Potential Causes of Jawbone Loss and Deterioration
Natural teeth are embedded in the jawbone, and stimulate the jawbone through activities such as chewing and biting. When teeth are missing, the portion of the jawbone that anchors the teeth in the mouth no longer receives essential stimulation and thus begins to break down, or resorb. The body no longer uses or “needs” the jawbone, so it deteriorates and goes away. Some common causes can be:
- Tooth Extractions—when an adult tooth is removed and not replaced, jawbone deterioration may occur. The rate at which the bone deteriorates, as well as the amount of bone loss that occurs, varies greatly among individuals. However, most loss occurs within the first eighteen months following the extraction, and continues throughout life.
- Periodontal Disease—is ongoing infection of the gums that gradually destroys the support of your natural teeth, resulting in deteriorating bone. The progressive loss of this bone can lead to loosening or subsequent loss of teeth.
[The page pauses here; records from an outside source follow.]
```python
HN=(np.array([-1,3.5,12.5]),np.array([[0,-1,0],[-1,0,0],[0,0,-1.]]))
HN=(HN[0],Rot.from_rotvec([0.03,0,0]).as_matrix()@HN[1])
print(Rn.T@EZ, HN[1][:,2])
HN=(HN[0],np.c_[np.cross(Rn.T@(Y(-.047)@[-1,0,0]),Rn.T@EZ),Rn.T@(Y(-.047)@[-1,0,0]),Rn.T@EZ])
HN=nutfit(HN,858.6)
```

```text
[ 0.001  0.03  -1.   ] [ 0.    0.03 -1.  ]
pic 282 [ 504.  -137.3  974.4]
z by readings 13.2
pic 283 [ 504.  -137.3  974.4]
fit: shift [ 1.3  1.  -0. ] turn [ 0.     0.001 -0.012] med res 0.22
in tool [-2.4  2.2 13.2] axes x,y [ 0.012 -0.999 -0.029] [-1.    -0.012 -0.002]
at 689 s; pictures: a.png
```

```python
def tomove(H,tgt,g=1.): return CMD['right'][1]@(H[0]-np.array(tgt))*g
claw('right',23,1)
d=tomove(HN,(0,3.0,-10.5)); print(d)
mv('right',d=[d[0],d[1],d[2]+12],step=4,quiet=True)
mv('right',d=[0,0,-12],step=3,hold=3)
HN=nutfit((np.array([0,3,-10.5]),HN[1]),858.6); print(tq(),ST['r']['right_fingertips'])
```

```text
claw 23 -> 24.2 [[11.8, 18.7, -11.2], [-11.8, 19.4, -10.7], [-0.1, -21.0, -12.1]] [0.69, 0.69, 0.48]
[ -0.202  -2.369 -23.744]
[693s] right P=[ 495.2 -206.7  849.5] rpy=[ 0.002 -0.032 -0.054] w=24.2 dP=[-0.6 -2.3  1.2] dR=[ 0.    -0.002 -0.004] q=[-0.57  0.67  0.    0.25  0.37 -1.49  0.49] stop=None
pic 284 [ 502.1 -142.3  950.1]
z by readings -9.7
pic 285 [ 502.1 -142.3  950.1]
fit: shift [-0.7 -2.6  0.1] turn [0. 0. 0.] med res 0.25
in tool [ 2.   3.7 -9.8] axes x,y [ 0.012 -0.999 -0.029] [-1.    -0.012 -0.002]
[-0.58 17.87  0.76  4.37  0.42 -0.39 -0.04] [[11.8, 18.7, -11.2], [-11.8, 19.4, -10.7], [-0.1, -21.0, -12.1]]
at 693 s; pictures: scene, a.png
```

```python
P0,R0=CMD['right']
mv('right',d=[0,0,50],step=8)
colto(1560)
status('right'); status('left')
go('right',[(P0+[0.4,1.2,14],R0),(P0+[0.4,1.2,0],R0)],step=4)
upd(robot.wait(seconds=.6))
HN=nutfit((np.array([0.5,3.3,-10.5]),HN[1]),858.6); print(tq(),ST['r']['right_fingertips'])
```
- Dentures—unanchored dentures are placed on top of the gum line, and therefore do not provide any direct stimulation to the underlying alveolar bone. Over time, the lack of stimulation can cause the bone to resorb and deteriorate. Alternatively, some dentures are supported by implants, which provide adequate stimulation, and therefore preserve bone.
- Bridgework—the teeth on either side of the bridge do provide sufficient stimulation to the bone, however, the portion of the bridge that spans the gap where the teeth are missing, does not. Bone loss can occur in this area.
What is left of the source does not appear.